Bolt that to the discharge of pass side 85/6 header pipe. Then, take a piece of std SAE exhaust tube at the exhaust shop, I forget size, 1 3/4? or 2? and MIG weld it to the inch of pipe you left on the downstream side of that flange you just bolted up.
The SAE tube we used nicely covered the 1 inch of pipe left at the flange, creating an extension.

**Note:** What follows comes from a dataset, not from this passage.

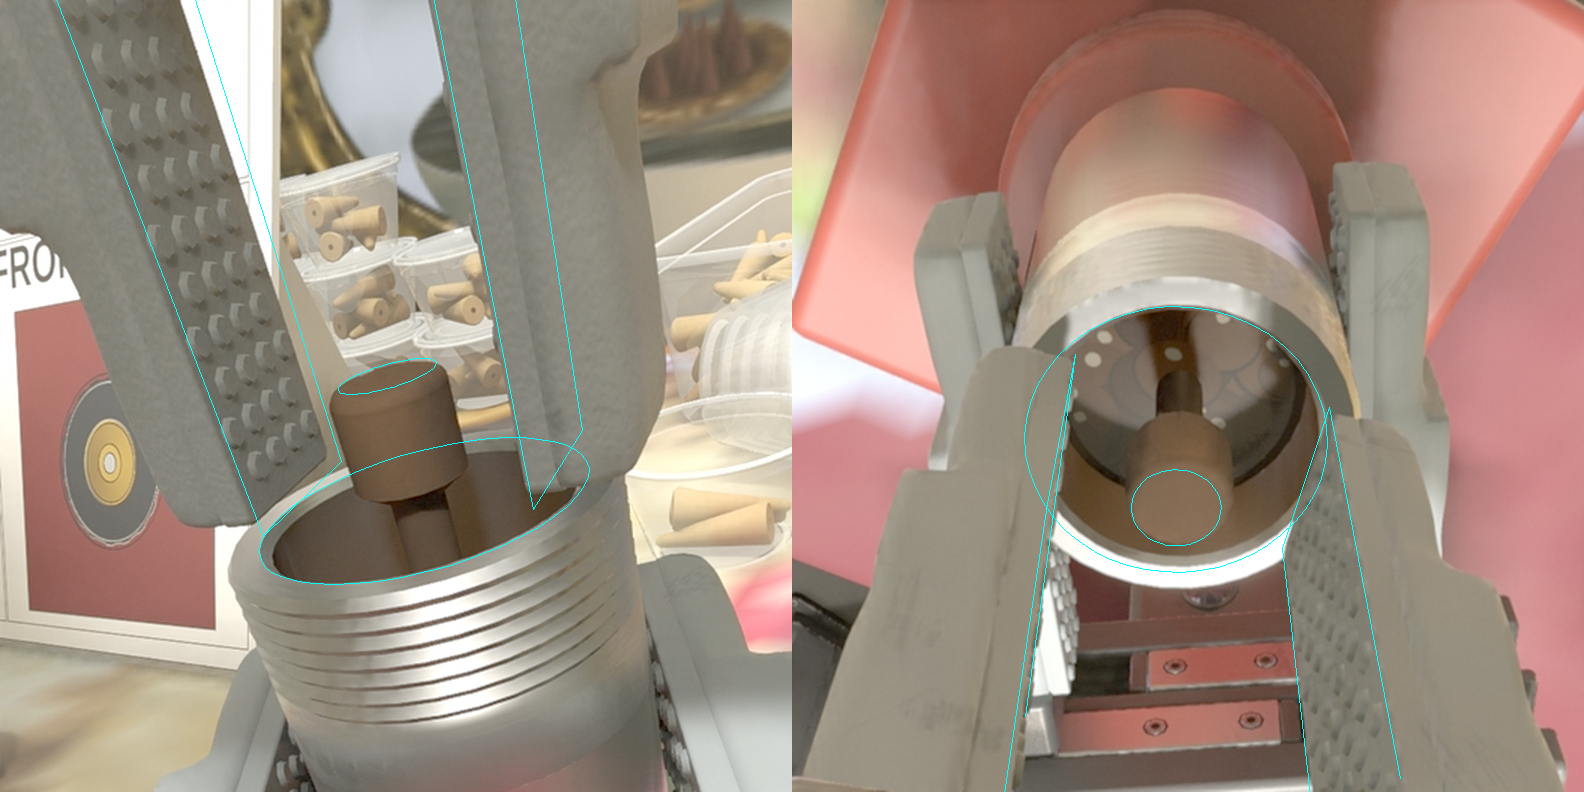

Actually used a carbon steel pipe, but its so hot there that we knew it would last for years anyway.
Then, you build from there. I mounted 87 cats. Whacked the flange from the 87 cat inlet, pass side, left an inch, bolted that whacked off flange to the 85/6 header pipe. Then, in-situ, slipped the SAE extension into the now-flangeless inlet to the pass side of 87 cat. And of course MIG welded the extension to the flange, which it nicely fit over. Voila. Pretty much.
The 87 cat had to be bolted up to the drivers side. Process wise, that was actually done first. Had to heat the drivers side pipe near the cat cherry red and bend / center the whole cat in the tunnel. Then a similar heat/bend process done to the (now flangeless) cat pass inlet to get it lined up by eyeball where the pass side is going to need to be. Simple and quick, if your exhaust guy is a doer and not a diva. This centering operation determines the length of the pass side extension.
Maybe I can get a picture sometime saturday under the avatar Euro car (Jadz old car) to show it.
You may decide on another downstream exhaust system. Even if you use the flange from the Utah Motorsports group, you will probably have some custom work to mount your downstream stuff.
Only bad thing about the 85/6 header pipes is the drivers side nearly completely blocks access to the upper A-arm mounting bolts inside the fender. I did some front suspension work this winter with the pipes installed and my final torque on that was questionable.
Last edited by Landseer; 09-14-2013 at 05:57 AM.